The most emotional issue is Chen's attempt to further distance Taiwan from the mainland. "I don't think there's any support in the Chinese elite for anything other than a hard line on Chen," says Andrew J. Nathan, a Sinologist at Columbia University. Hu has two approaches to Taiwan, notes Shi Yinhong, a political scientist at People's University in Beijing: "On the one hand, there is the hard line aimed to deter Chen shui-bian's actions toward independence. On the other hand, the Chinese government wants to show its will to take efforts toward peaceful reunification." Beijing recently proposed direct flights from China to Taiwan for mainland-based Taiwanese traveling during February's Lunar New Year.

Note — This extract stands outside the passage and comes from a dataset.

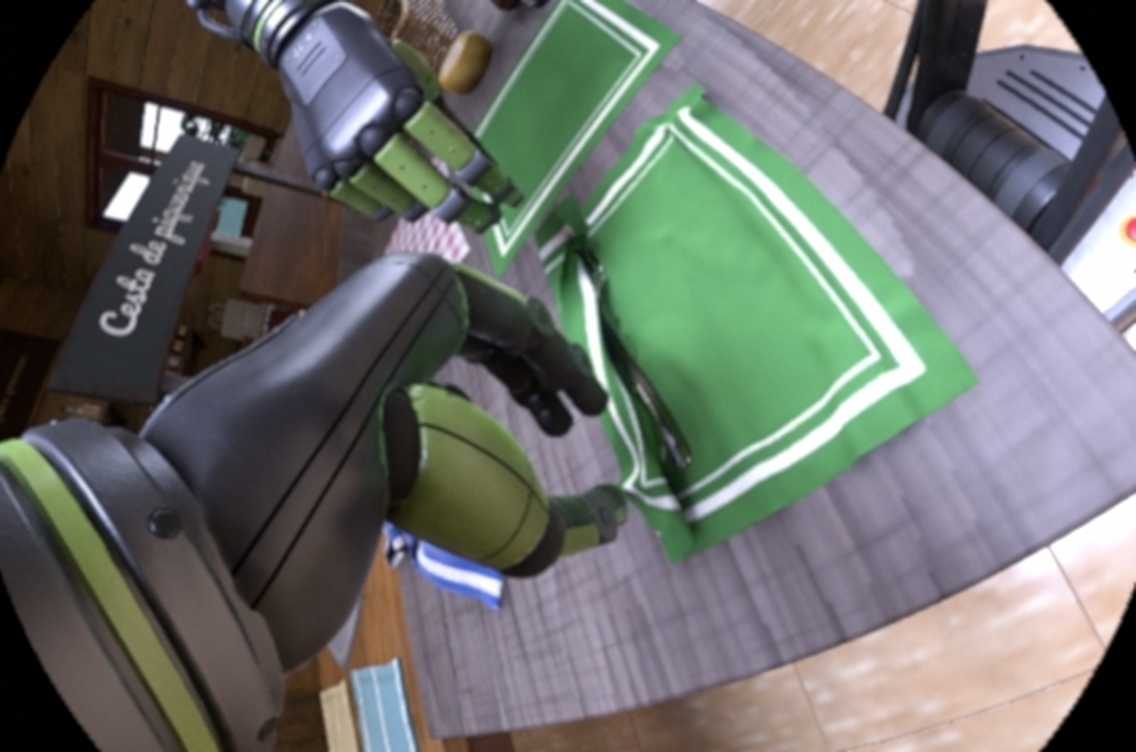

But Hu is also championing the anti-secession law, which would allow the government to punish actions contributing to Taiwan's independence. Many Taiwanese fear that, down the road, Beijing could use the law to justify military action. "This has changed the status quo," says Philip Yang, director of the Taiwan Security Research Center in Taipei, who notes Hu's worrisome track record when dealing with "splittists." For instance, as governor of Tibet in 1989, Hu declared martial law to suppress support for the Dalai Lama.

With China's influence growing from Asia to the Americas, Hu seems to feel little external pressure for political reform at home. Optimists looking for him to promote a new, more open China should settle in for a long wait.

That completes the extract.